Best Scripting Language for Embedded Work?

Christian Gollwitzer auriocus at gmx.de
Wed Jul 10 03:03:54 EDT 2013


Hi David,

you have multi-posted this to comp.lang.tcl. Please don't do that - use 
crossposting and a proper follow-up (as I did now)

Am 10.07.13 03:29, schrieb David T. Ashley:
> We develop embedded software for 32-bit micros using Windows as the
> development platform.

Robert's answer made me hesitate - what exactly is your platform? Are 
you writing the scripts for the embedded platform, or for Windows, or 
does the embedded controller run Windows RT or something like this?

> We are seeking a general purpose scripting language to automate
> certain tasks, like cleaning out certain directories of certain types
> of files in preparation for ZIP'ing, generating certain source files
> automatically, etc.
>
> Selection criteria:
>
> a)Should be able to compile the script interpreter as a monolithic
> executable (no .DLL dependencies, etc.) for easy versioning and
> distribution of the script interpreter.  (Note that I'm not asking
> that the script be a single executable, just the interpreter.  To run
> a script you'd need both the script and the interpreter.  The script
> would be a text file, and the interpreter would be a single .EXE.)

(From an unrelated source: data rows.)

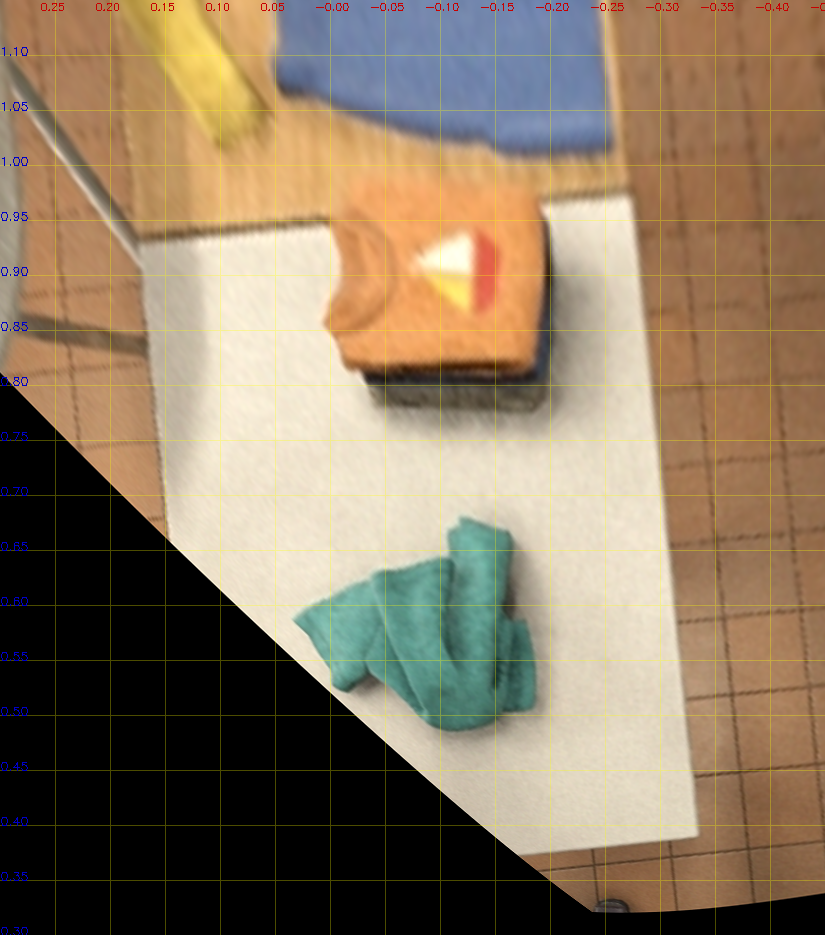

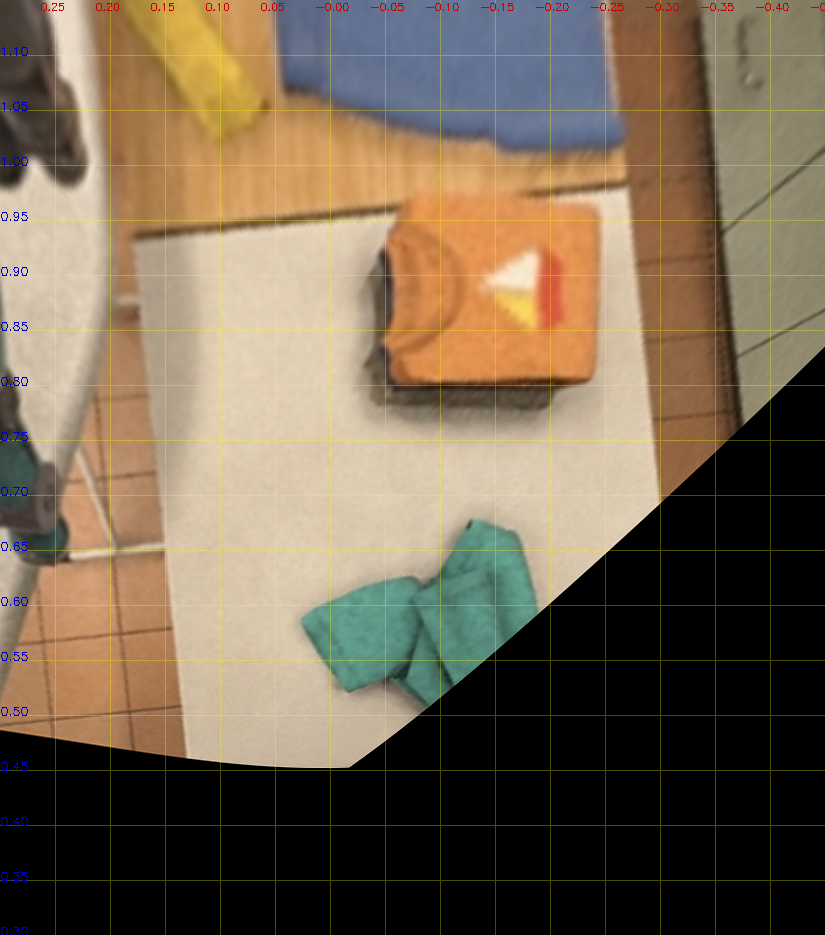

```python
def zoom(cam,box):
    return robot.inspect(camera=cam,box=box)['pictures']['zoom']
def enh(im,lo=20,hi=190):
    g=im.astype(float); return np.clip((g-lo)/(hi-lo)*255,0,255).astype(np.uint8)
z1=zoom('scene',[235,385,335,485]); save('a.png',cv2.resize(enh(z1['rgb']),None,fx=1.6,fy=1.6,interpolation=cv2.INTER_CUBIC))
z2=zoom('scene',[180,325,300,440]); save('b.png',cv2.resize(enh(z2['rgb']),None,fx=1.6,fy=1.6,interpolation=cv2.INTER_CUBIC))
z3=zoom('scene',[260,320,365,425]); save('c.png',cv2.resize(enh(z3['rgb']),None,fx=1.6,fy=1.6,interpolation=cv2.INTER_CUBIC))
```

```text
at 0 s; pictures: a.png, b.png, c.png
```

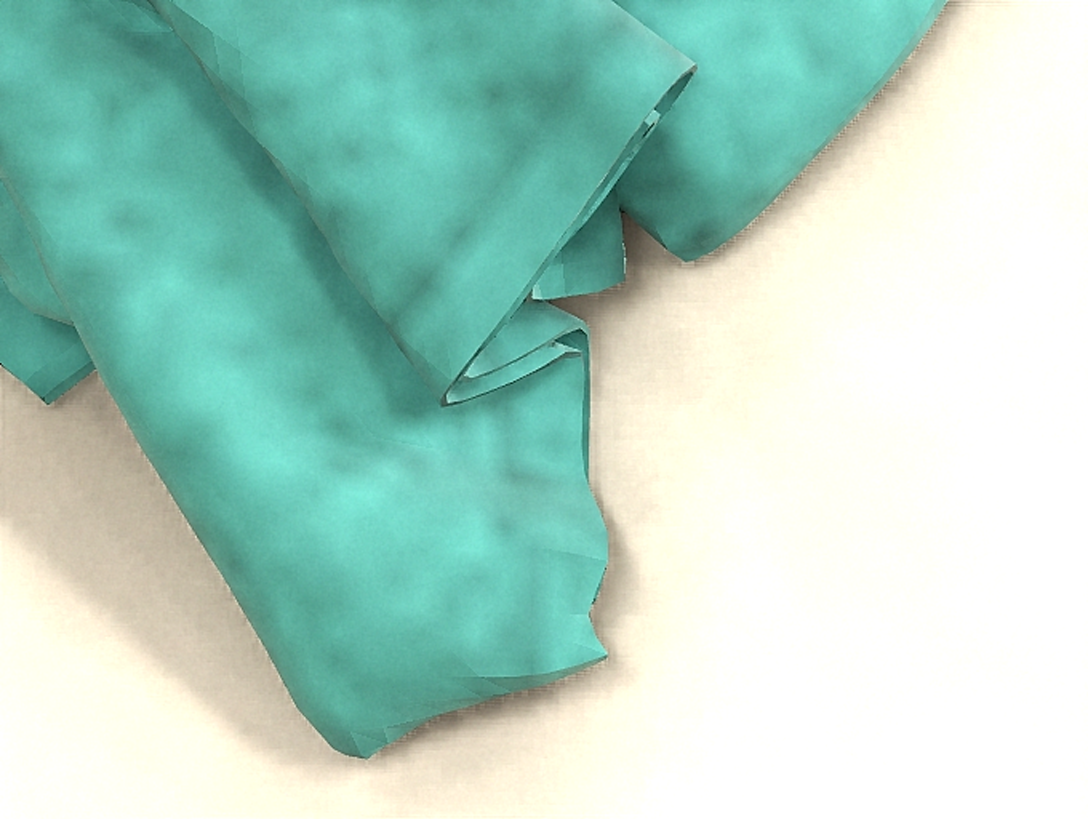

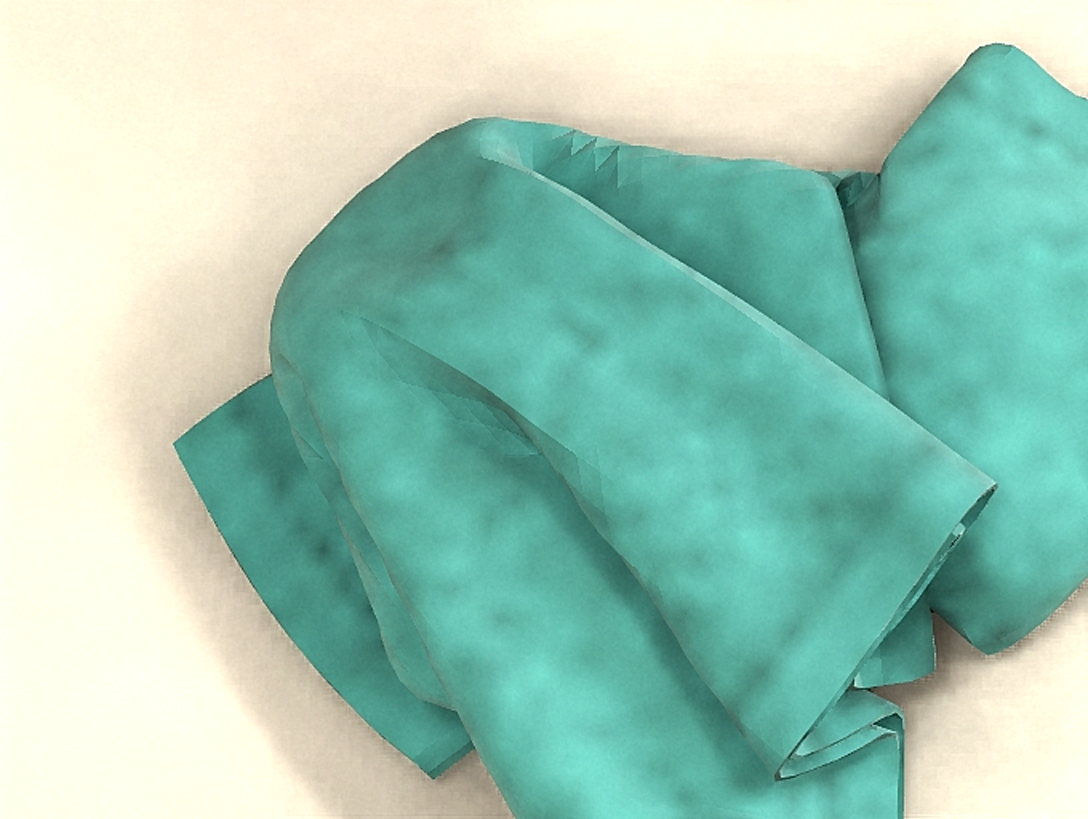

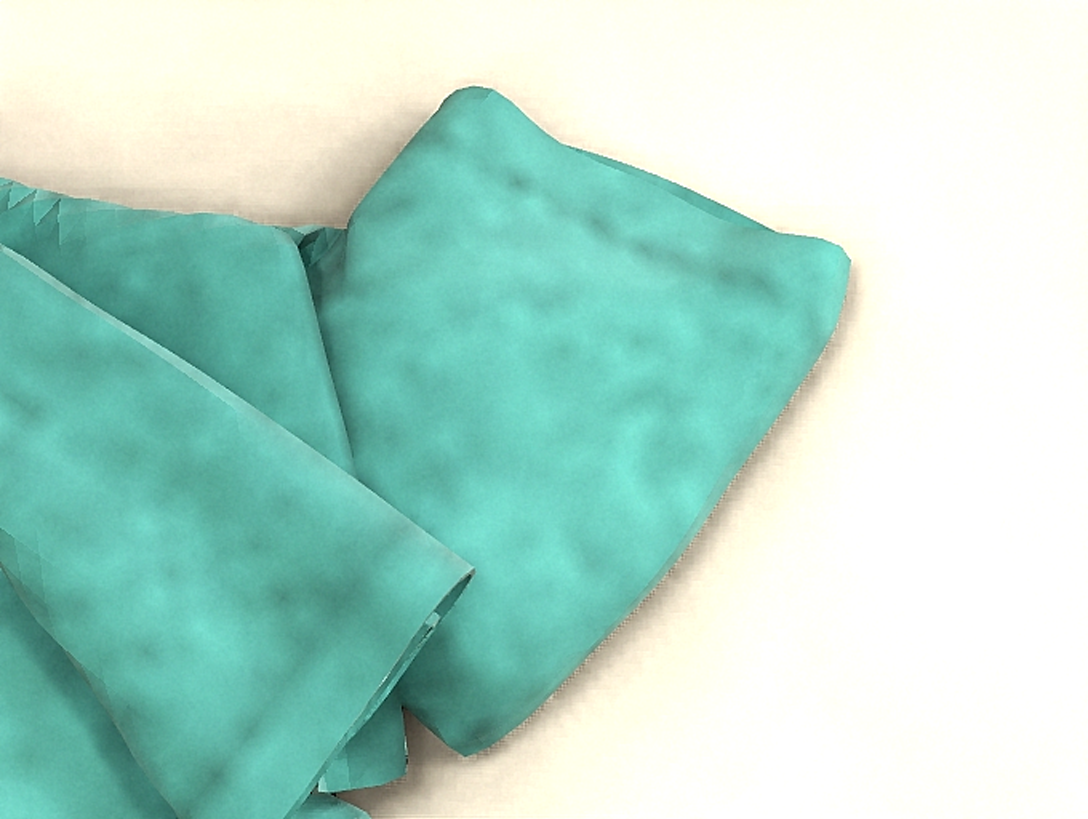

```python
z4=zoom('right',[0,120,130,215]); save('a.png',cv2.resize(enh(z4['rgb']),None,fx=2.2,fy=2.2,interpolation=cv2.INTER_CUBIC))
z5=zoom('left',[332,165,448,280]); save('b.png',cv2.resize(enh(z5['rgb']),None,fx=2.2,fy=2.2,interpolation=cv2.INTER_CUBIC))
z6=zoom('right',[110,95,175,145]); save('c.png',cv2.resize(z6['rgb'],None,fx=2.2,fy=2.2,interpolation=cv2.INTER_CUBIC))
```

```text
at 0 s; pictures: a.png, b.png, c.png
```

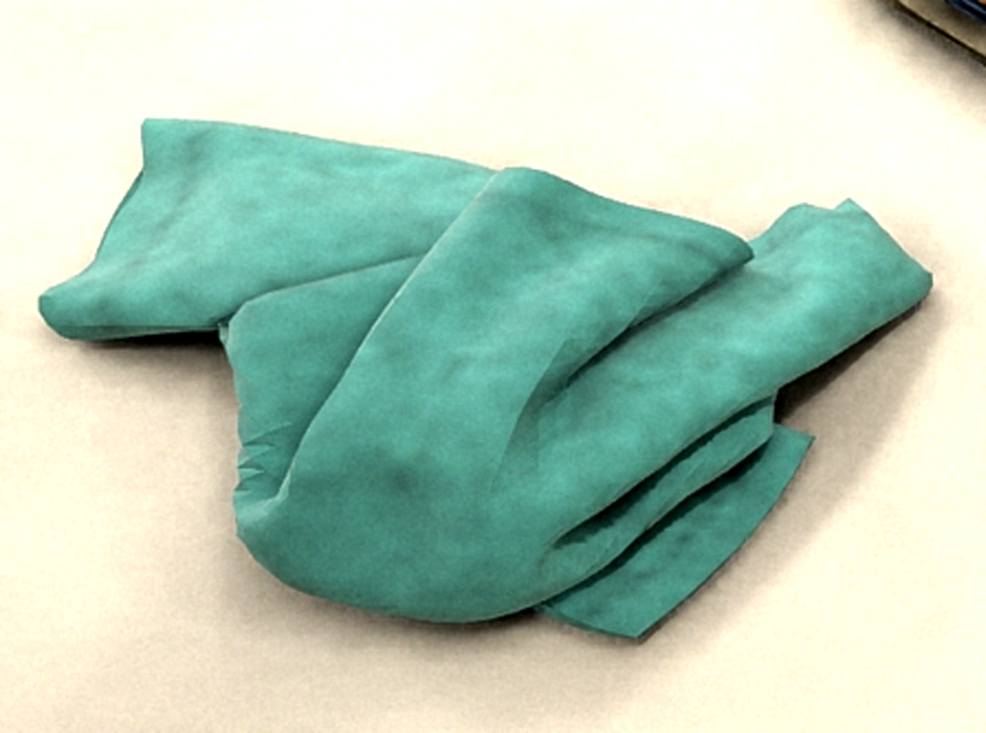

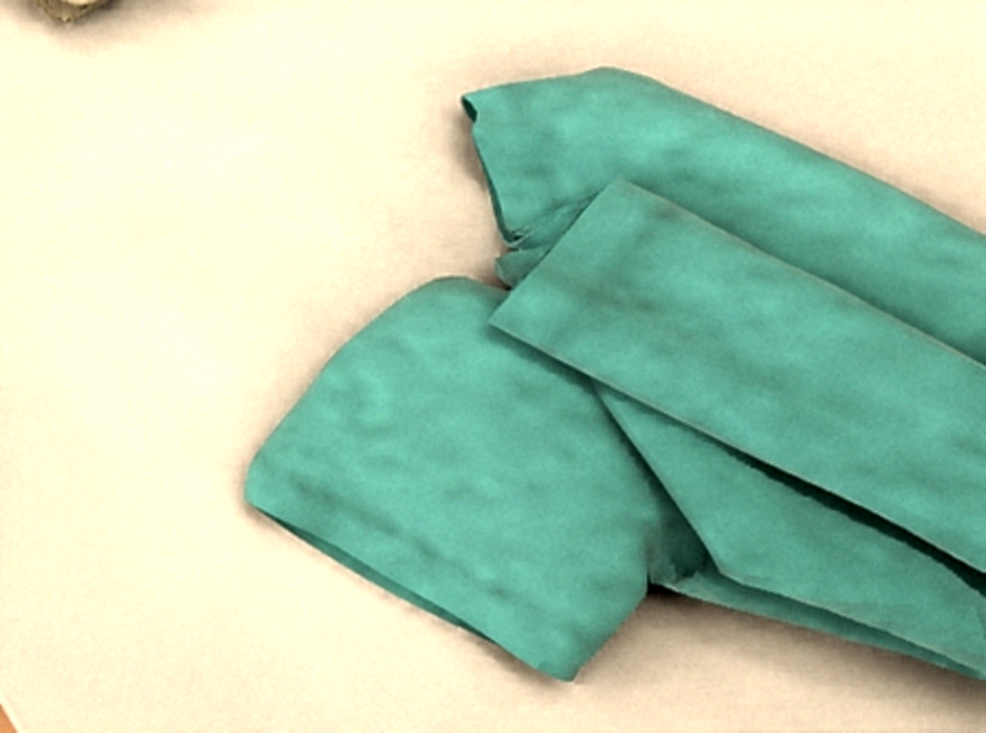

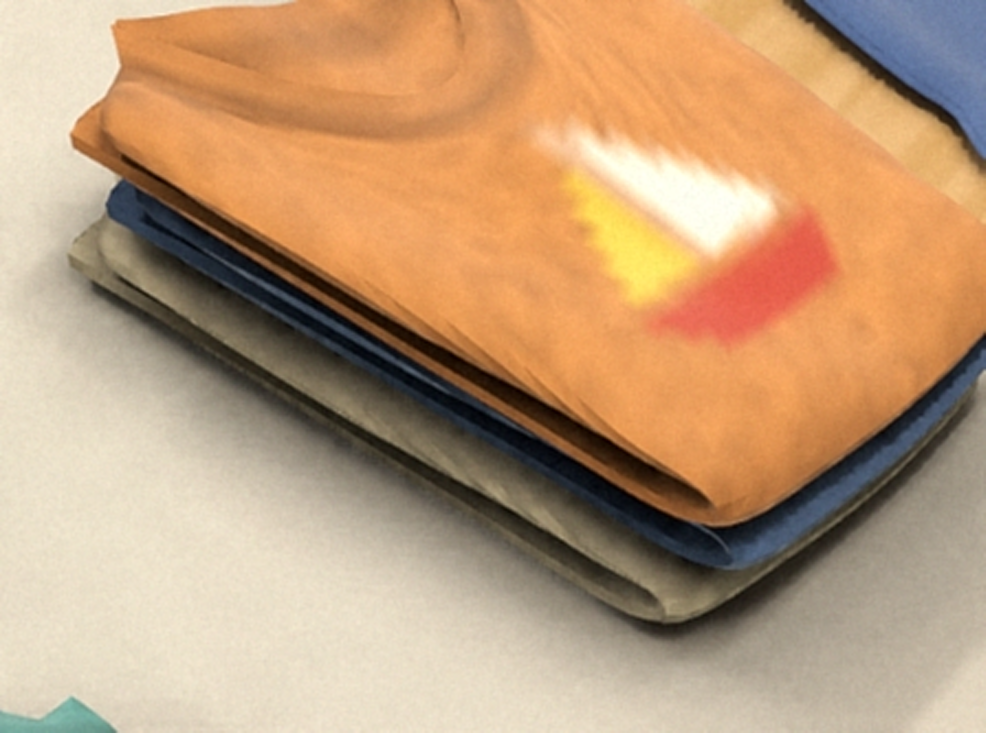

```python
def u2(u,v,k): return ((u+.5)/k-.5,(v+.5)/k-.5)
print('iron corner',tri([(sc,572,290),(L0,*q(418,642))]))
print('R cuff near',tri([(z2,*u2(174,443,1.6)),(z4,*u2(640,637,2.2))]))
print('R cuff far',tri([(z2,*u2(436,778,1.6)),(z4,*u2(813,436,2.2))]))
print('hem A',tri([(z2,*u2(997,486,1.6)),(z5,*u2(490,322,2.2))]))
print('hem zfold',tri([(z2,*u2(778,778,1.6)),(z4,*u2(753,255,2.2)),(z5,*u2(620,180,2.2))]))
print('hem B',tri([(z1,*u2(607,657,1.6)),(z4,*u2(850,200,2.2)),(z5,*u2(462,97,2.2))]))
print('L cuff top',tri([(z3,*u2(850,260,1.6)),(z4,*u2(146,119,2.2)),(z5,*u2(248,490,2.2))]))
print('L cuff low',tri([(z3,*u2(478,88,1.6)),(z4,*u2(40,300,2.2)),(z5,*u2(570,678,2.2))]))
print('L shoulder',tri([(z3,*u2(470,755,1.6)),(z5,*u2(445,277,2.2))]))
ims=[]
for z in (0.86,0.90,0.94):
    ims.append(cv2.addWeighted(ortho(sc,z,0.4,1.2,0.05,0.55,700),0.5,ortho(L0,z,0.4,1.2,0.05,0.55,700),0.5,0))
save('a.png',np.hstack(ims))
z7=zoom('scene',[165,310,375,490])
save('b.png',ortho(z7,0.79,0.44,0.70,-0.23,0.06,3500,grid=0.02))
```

You are referring to tclkits. Yes, it's indeed possible to compile Tcl 
into a statically linked binary, and C extension packages can be 
statically linked, too. But tclkits are cheating: There are some files 
like the standard library (i.e. init.tcl, the clock command etc., 
unicode encondings...) which are packed into a database and attached to 
the tclkit. The tclkit then opens itself via the file system to read 
these files. I don't know if this is possible in a typical embedded 
system. If you are really talking about Windows, no issue.

Python has similar capabilities, look for pyinstaller or py2exe.

> b)Should be extensible, in that one could add commands or library
> functions to the script interpreter in C (for efficiency), and the
> whole script interpreter could again consist of a single executable
> with no other dependencies.  (Note that I'm not asking that the script
> be a single executable, just the interpreter.  To run a script you'd
> need both the script and the interpreter.  The script would be a text
> file, and the interpreter would be a single .EXE.)

That is possible in Tcl using static packages. In Python I don't know, 
but I think it should be possible.

> c)Should be able to spawn compilers and capture the output, do file
> I/O, and all the other minor expected stuff.

no real issue
> d)Graphical capability would be nice.

For GUI Python relies on either Tcl/Tk, wxwidgets, QT, GTK... I think it 
is possible to assemble these into a packaged binary, too. However it 
will be a rather large thing in the end.

> I know that Tcl/Tk would do all of the above, but what about Python?
> Any other alternatives?

I think Tcl/Tk is a really good match, especially if you are trying to 
do GUI, which is very easy there. Also most scripting stuff is available 
out of the box. Another option might be Lua

http://www.lua.org/

Very compact (a static binary is about ~200K), clean synatx, relatively 
fast. OTOH, the standard library is of course not so extensive as for 
Tcl or Python.

Bash is also an option, because it is some kind of standard for 
scripting. But on Windows it seems alien and you'd need something like 
MobaXTerm to get it into a single file.